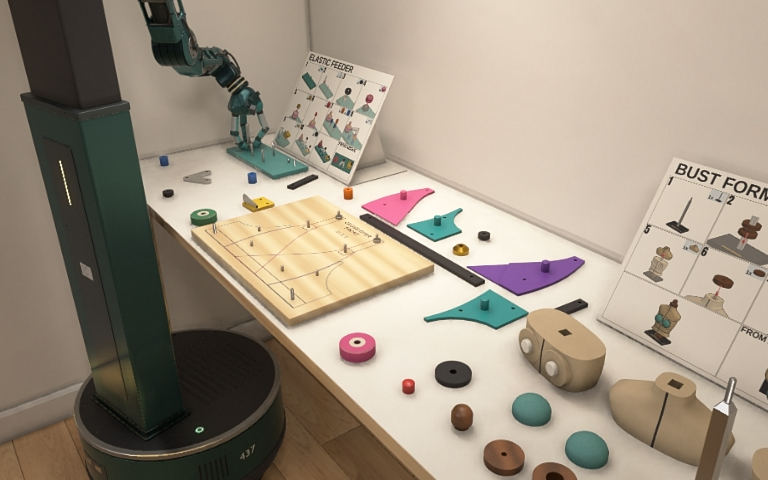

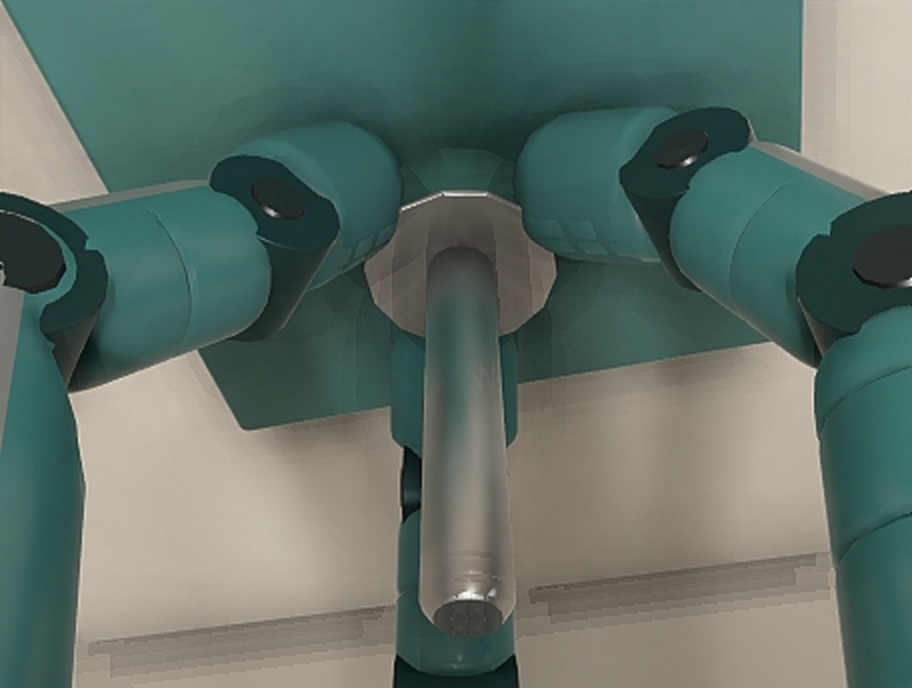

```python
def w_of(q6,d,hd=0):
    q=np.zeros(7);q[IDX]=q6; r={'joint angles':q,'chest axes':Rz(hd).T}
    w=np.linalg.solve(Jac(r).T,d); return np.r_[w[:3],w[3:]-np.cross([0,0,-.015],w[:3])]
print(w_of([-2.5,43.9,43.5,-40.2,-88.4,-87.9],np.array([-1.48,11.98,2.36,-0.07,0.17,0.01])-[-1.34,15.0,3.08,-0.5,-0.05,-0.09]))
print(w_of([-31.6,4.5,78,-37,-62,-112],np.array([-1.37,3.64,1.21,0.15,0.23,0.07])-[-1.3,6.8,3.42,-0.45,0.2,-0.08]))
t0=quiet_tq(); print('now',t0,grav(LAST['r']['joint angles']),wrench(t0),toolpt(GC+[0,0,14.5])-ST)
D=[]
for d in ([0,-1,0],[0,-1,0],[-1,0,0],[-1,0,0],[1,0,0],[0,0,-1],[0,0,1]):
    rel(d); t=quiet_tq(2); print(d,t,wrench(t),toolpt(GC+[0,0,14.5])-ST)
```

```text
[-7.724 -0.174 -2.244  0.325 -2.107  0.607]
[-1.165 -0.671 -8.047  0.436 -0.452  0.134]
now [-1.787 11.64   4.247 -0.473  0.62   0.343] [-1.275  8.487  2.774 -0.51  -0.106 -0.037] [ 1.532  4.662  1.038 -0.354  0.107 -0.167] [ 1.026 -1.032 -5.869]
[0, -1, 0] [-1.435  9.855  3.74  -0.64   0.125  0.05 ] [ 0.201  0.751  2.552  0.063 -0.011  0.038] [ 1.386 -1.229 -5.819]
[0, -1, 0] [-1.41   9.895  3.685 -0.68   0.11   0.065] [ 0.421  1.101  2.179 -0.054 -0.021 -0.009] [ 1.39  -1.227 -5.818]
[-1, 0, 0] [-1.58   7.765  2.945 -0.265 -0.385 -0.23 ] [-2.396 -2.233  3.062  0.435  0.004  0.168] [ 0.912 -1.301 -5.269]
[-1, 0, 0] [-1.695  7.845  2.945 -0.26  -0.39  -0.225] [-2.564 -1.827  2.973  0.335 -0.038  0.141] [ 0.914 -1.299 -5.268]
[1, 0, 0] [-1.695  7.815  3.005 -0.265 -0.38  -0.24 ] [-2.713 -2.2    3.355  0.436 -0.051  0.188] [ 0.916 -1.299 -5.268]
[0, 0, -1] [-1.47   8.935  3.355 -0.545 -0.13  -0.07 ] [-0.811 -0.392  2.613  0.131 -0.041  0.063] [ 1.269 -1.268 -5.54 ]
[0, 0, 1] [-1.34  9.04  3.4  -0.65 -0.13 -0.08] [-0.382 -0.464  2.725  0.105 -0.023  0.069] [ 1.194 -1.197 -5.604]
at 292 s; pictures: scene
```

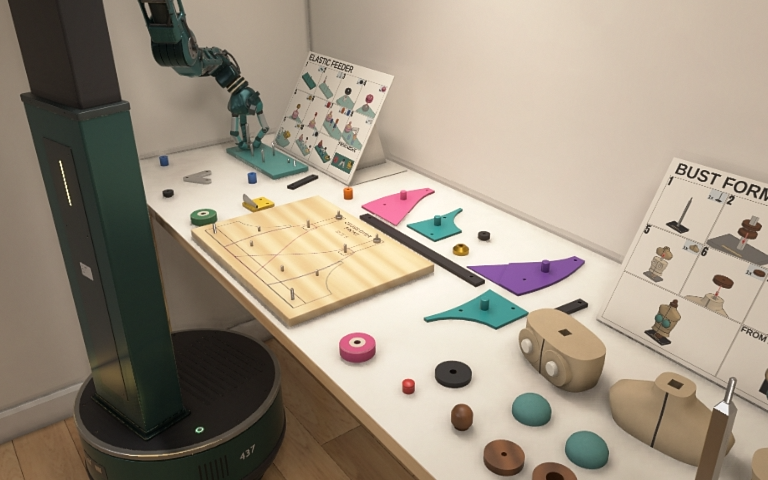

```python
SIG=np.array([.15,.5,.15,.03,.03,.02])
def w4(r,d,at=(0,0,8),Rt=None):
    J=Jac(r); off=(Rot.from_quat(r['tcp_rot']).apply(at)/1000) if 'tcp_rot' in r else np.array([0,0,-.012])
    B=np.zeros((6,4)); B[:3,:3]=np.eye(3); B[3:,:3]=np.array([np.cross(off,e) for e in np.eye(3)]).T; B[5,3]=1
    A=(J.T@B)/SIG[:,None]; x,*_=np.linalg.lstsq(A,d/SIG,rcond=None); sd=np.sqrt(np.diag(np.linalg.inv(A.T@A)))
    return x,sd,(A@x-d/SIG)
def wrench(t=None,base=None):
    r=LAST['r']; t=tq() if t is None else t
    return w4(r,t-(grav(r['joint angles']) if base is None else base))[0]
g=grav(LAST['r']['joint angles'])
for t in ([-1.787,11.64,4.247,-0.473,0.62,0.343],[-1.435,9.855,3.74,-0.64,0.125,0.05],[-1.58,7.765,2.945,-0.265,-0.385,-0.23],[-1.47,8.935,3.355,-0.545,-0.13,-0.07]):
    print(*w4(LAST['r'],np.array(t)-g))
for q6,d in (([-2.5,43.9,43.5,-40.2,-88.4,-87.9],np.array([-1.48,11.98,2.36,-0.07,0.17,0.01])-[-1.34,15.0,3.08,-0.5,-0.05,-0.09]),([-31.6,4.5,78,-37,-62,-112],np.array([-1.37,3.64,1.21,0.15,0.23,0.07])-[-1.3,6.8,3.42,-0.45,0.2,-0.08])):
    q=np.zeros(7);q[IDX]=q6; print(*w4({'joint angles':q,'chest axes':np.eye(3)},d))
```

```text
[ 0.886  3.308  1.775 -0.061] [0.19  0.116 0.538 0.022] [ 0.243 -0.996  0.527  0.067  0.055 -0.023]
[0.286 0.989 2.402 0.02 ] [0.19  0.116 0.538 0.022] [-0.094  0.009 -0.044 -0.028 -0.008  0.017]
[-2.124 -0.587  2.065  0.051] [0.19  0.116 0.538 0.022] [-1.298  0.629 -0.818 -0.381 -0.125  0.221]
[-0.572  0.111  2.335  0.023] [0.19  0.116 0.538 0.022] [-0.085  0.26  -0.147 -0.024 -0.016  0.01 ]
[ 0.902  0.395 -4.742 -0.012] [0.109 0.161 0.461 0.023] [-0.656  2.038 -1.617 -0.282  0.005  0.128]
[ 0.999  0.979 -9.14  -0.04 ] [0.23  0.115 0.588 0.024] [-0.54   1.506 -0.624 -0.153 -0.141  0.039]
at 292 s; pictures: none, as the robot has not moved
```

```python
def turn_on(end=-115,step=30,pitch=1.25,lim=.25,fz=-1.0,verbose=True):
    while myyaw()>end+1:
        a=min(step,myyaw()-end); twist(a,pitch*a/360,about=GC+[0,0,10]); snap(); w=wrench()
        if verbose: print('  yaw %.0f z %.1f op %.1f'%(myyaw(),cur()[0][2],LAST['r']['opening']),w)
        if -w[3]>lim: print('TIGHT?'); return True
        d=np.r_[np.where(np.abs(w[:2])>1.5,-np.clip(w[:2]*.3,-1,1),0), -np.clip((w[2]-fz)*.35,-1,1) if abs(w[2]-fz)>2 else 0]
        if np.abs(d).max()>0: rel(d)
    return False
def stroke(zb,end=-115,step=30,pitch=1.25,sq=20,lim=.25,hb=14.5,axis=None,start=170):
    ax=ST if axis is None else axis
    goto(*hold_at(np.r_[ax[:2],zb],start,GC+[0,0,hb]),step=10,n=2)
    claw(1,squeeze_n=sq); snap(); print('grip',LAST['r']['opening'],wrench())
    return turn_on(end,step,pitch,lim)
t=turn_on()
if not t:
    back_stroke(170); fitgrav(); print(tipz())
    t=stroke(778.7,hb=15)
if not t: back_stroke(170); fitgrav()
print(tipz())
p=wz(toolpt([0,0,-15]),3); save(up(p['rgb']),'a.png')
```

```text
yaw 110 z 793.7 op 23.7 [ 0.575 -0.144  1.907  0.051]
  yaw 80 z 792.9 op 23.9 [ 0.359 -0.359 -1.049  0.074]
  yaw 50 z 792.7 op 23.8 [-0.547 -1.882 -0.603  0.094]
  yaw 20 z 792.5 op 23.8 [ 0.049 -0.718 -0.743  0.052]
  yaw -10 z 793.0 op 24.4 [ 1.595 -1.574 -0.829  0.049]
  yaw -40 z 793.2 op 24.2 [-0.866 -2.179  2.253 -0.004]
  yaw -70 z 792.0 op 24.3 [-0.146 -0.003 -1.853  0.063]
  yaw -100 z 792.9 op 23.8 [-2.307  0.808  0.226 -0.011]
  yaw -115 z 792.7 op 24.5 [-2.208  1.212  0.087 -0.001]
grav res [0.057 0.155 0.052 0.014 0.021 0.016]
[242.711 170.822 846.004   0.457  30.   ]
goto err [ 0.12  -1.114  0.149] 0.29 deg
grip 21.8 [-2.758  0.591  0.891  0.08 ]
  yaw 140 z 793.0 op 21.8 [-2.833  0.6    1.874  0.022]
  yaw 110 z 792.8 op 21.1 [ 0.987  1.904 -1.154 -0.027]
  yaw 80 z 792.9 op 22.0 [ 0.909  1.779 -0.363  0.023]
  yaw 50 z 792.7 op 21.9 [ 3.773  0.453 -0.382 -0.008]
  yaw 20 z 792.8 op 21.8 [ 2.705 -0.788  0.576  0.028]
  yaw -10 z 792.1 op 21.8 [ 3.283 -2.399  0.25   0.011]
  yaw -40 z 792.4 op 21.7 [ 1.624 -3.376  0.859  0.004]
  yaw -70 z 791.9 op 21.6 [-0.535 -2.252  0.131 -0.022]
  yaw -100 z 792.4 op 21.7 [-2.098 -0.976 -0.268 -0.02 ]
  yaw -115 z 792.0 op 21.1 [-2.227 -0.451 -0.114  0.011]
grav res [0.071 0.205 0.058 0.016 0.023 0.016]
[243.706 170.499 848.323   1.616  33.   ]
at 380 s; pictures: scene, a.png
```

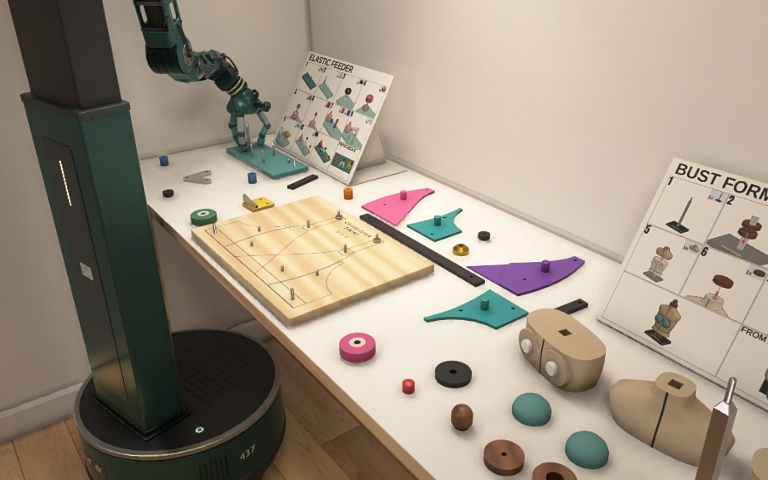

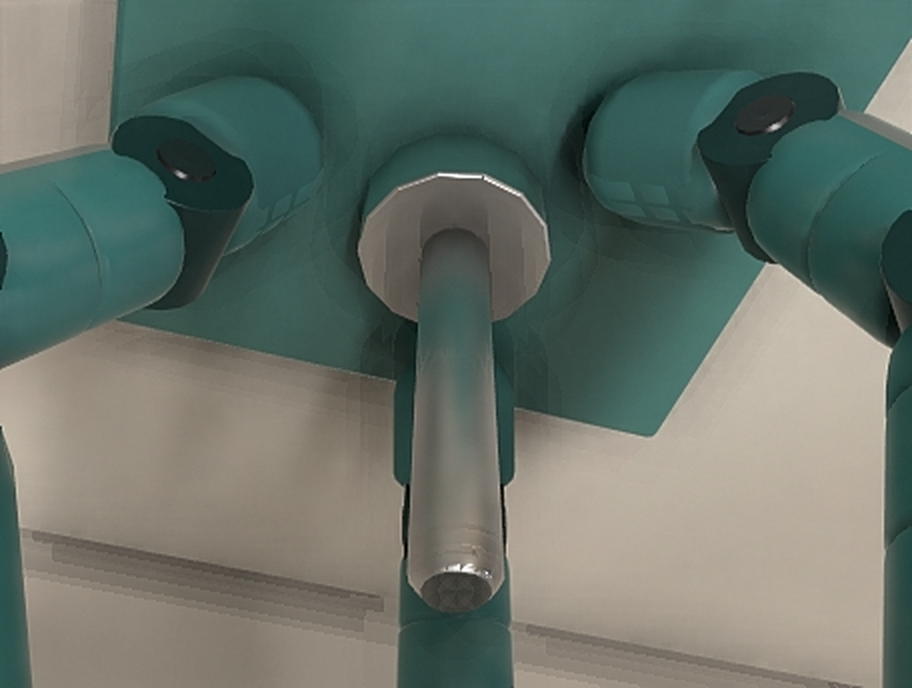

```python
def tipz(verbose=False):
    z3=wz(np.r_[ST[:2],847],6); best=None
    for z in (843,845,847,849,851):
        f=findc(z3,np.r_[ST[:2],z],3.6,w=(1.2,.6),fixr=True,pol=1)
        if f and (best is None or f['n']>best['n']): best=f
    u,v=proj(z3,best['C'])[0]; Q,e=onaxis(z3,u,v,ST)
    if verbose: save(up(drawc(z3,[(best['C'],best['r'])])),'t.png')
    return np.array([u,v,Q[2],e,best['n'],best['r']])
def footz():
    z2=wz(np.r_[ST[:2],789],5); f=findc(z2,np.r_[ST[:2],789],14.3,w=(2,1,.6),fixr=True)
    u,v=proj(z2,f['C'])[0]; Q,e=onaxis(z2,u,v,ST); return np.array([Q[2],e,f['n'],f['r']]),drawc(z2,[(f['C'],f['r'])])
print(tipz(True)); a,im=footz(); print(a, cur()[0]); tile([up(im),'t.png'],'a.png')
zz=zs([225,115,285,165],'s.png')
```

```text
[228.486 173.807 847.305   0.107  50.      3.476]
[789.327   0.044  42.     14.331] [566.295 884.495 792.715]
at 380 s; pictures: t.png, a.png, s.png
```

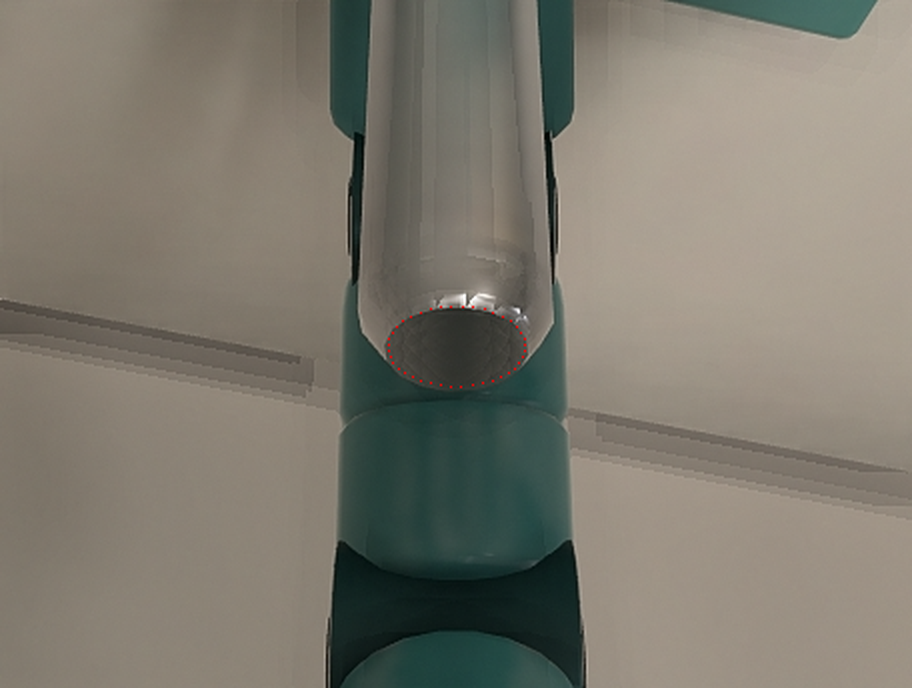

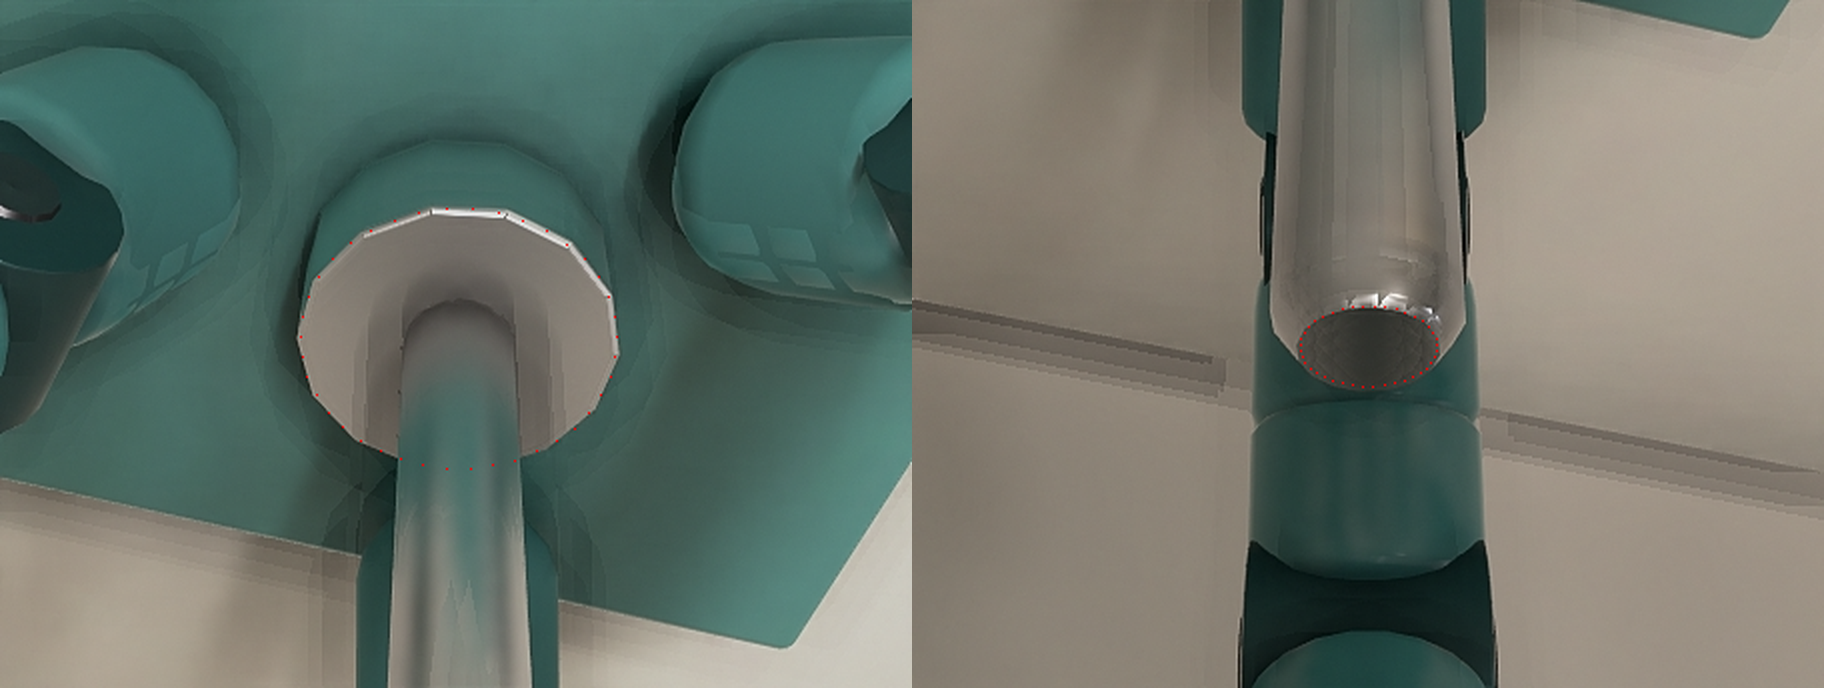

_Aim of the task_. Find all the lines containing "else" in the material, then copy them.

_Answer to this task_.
    J=Jac(r); off=(Rot.from_quat(r['tcp_rot']).apply(at)/1000) if 'tcp_rot' in r else np.array([0,0,-.012])
    r=LAST['r']; t=tq() if t is None else t
    return w4(r,t-(grav(r['joint angles']) if base is None else base))[0]
        d=np.r_[np.where(np.abs(w[:2])>1.5,-np.clip(w[:2]*.3,-1,1),0), -np.clip((w[2]-fz)*.35,-1,1) if abs(w[2]-fz)>2 else 0]
    ax=ST if axis is None else axis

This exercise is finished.